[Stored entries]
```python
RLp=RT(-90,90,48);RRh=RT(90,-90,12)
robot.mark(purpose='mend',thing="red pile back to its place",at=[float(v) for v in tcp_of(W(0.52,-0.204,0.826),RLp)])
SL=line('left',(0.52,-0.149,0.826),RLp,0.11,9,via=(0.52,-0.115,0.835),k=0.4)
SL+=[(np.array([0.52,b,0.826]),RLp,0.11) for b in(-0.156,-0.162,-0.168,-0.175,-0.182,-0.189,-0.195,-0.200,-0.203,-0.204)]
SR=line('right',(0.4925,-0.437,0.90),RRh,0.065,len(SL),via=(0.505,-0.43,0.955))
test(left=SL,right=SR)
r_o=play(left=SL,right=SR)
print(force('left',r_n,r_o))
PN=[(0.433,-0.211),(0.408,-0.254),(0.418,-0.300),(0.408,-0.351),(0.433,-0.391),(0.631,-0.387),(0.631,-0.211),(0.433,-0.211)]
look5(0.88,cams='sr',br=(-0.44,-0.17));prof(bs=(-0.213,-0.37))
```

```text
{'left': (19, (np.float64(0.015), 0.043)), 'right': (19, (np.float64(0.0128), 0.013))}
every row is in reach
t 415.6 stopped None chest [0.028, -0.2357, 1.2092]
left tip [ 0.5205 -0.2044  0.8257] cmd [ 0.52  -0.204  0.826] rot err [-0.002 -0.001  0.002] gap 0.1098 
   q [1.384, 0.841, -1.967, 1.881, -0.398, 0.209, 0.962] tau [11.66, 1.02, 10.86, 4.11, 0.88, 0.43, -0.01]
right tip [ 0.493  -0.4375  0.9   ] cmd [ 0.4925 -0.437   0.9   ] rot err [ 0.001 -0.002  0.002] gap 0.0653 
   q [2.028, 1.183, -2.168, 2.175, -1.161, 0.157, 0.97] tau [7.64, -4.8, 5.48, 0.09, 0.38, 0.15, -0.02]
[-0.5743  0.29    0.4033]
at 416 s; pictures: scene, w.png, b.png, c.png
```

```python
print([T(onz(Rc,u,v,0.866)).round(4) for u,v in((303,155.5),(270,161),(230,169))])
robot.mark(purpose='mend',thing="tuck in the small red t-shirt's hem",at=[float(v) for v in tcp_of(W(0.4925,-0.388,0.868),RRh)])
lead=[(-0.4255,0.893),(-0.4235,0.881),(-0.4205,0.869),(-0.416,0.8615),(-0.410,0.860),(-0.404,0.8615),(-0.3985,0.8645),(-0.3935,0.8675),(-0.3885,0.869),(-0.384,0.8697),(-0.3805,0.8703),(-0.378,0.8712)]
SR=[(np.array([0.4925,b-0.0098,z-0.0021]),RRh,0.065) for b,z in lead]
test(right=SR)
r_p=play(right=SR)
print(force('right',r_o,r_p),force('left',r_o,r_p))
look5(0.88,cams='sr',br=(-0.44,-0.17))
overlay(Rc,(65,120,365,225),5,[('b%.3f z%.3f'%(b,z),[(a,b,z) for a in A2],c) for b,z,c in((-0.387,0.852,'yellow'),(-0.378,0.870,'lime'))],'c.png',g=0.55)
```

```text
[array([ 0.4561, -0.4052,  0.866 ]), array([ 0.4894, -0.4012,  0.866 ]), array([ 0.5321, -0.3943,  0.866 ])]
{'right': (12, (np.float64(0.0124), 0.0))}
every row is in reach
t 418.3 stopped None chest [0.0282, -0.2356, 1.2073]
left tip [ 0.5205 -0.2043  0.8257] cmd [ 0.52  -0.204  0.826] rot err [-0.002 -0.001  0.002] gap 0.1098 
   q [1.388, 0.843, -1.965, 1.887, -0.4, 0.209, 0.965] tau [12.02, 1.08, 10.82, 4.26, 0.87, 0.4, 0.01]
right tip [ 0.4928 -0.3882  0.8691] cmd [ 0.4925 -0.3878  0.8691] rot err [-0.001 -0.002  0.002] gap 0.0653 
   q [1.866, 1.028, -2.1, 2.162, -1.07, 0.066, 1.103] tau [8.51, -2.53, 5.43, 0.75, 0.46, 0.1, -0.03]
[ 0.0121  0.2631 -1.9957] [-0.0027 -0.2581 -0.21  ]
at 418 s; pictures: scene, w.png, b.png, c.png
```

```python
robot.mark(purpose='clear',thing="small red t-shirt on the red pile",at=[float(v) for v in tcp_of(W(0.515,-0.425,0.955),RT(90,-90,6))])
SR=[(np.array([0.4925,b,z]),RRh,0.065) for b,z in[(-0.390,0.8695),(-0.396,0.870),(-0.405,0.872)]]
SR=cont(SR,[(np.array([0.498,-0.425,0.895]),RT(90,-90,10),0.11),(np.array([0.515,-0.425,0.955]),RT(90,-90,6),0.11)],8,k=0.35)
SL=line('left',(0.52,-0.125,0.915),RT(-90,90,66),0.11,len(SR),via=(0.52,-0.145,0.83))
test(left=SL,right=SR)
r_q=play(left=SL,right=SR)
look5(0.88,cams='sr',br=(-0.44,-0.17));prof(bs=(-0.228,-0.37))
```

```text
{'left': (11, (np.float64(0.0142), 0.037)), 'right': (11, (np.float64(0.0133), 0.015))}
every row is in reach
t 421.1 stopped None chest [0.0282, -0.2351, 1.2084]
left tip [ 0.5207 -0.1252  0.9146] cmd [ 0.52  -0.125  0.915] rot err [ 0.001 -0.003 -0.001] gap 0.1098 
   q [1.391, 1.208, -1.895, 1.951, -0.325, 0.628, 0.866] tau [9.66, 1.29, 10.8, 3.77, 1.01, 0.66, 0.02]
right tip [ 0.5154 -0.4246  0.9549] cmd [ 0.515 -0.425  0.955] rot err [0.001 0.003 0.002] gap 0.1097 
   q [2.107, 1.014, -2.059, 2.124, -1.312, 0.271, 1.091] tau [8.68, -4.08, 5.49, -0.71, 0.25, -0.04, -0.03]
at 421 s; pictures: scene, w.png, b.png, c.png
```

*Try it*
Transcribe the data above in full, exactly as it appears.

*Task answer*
```python
RLp=RT(-90,90,48);RRh=RT(90,-90,12)
robot.mark(purpose='mend',thing="red pile back to its place",at=[float(v) for v in tcp_of(W(0.52,-0.204,0.826),RLp)])
SL=line('left',(0.52,-0.149,0.826),RLp,0.11,9,via=(0.52,-0.115,0.835),k=0.4)
SL+=[(np.array([0.52,b,0.826]),RLp,0.11) for b in(-0.156,-0.162,-0.168,-0.175,-0.182,-0.189,-0.195,-0.200,-0.203,-0.204)]
SR=line('right',(0.4925,-0.437,0.90),RRh,0.065,len(SL),via=(0.505,-0.43,0.955))
test(left=SL,right=SR)
r_o=play(left=SL,right=SR)
print(force('left',r_n,r_o))
PN=[(0.433,-0.211),(0.408,-0.254),(0.418,-0.300),(0.408,-0.351),(0.433,-0.391),(0.631,-0.387),(0.631,-0.211),(0.433,-0.211)]
look5(0.88,cams='sr',br=(-0.44,-0.17));prof(bs=(-0.213,-0.37))
```

```text
{'left': (19, (np.float64(0.015), 0.043)), 'right': (19, (np.float64(0.0128), 0.013))}
every row is in reach
t 415.6 stopped None chest [0.028, -0.2357, 1.2092]
left tip [ 0.5205 -0.2044  0.8257] cmd [ 0.52  -0.204  0.826] rot err [-0.002 -0.001  0.002] gap 0.1098 
   q [1.384, 0.841, -1.967, 1.881, -0.398, 0.209, 0.962] tau [11.66, 1.02, 10.86, 4.11, 0.88, 0.43, -0.01]
right tip [ 0.493  -0.4375  0.9   ] cmd [ 0.4925 -0.437   0.9   ] rot err [ 0.001 -0.002  0.002] gap 0.0653 
   q [2.028, 1.183, -2.168, 2.175, -1.161, 0.157, 0.97] tau [7.64, -4.8, 5.48, 0.09, 0.38, 0.15, -0.02]
[-0.5743  0.29    0.4033]
at 416 s; pictures: scene, w.png, b.png, c.png
```

```python
print([T(onz(Rc,u,v,0.866)).round(4) for u,v in((303,155.5),(270,161),(230,169))])
robot.mark(purpose='mend',thing="tuck in the small red t-shirt's hem",at=[float(v) for v in tcp_of(W(0.4925,-0.388,0.868),RRh)])
lead=[(-0.4255,0.893),(-0.4235,0.881),(-0.4205,0.869),(-0.416,0.8615),(-0.410,0.860),(-0.404,0.8615),(-0.3985,0.8645),(-0.3935,0.8675),(-0.3885,0.869),(-0.384,0.8697),(-0.3805,0.8703),(-0.378,0.8712)]
SR=[(np.array([0.4925,b-0.0098,z-0.0021]),RRh,0.065) for b,z in lead]
test(right=SR)
r_p=play(right=SR)
print(force('right',r_o,r_p),force('left',r_o,r_p))
look5(0.88,cams='sr',br=(-0.44,-0.17))
overlay(Rc,(65,120,365,225),5,[('b%.3f z%.3f'%(b,z),[(a,b,z) for a in A2],c) for b,z,c in((-0.387,0.852,'yellow'),(-0.378,0.870,'lime'))],'c.png',g=0.55)
```

```text
[array([ 0.4561, -0.4052,  0.866 ]), array([ 0.4894, -0.4012,  0.866 ]), array([ 0.5321, -0.3943,  0.866 ])]
{'right': (12, (np.float64(0.0124), 0.0))}
every row is in reach
t 418.3 stopped None chest [0.0282, -0.2356, 1.2073]
left tip [ 0.5205 -0.2043  0.8257] cmd [ 0.52  -0.204  0.826] rot err [-0.002 -0.001  0.002] gap 0.1098 
   q [1.388, 0.843, -1.965, 1.887, -0.4, 0.209, 0.965] tau [12.02, 1.08, 10.82, 4.26, 0.87, 0.4, 0.01]
right tip [ 0.4928 -0.3882  0.8691] cmd [ 0.4925 -0.3878  0.8691] rot err [-0.001 -0.002  0.002] gap 0.0653 
   q [1.866, 1.028, -2.1, 2.162, -1.07, 0.066, 1.103] tau [8.51, -2.53, 5.43, 0.75, 0.46, 0.1, -0.03]
[ 0.0121  0.2631 -1.9957] [-0.0027 -0.2581 -0.21  ]
at 418 s; pictures: scene, w.png, b.png, c.png
```

```python
robot.mark(purpose='clear',thing="small red t-shirt on the red pile",at=[float(v) for v in tcp_of(W(0.515,-0.425,0.955),RT(90,-90,6))])
SR=[(np.array([0.4925,b,z]),RRh,0.065) for b,z in[(-0.390,0.8695),(-0.396,0.870),(-0.405,0.872)]]
SR=cont(SR,[(np.array([0.498,-0.425,0.895]),RT(90,-90,10),0.11),(np.array([0.515,-0.425,0.955]),RT(90,-90,6),0.11)],8,k=0.35)
SL=line('left',(0.52,-0.125,0.915),RT(-90,90,66),0.11,len(SR),via=(0.52,-0.145,0.83))
test(left=SL,right=SR)
r_q=play(left=SL,right=SR)
look5(0.88,cams='sr',br=(-0.44,-0.17));prof(bs=(-0.228,-0.37))
```

```text
{'left': (11, (np.float64(0.0142), 0.037)), 'right': (11, (np.float64(0.0133), 0.015))}
every row is in reach
t 421.1 stopped None chest [0.0282, -0.2351, 1.2084]
left tip [ 0.5207 -0.1252  0.9146] cmd [ 0.52  -0.125  0.915] rot err [ 0.001 -0.003 -0.001] gap 0.1098 
   q [1.391, 1.208, -1.895, 1.951, -0.325, 0.628, 0.866] tau [9.66, 1.29, 10.8, 3.77, 1.01, 0.66, 0.02]
right tip [ 0.5154 -0.4246  0.9549] cmd [ 0.515 -0.425  0.955] rot err [0.001 0.003 0.002] gap 0.1097 
   q [2.107, 1.014, -2.059, 2.124, -1.312, 0.271, 1.091] tau [8.68, -4.08, 5.49, -0.71, 0.25, -0.04, -0.03]
at 421 s; pictures: scene, w.png, b.png, c.png
```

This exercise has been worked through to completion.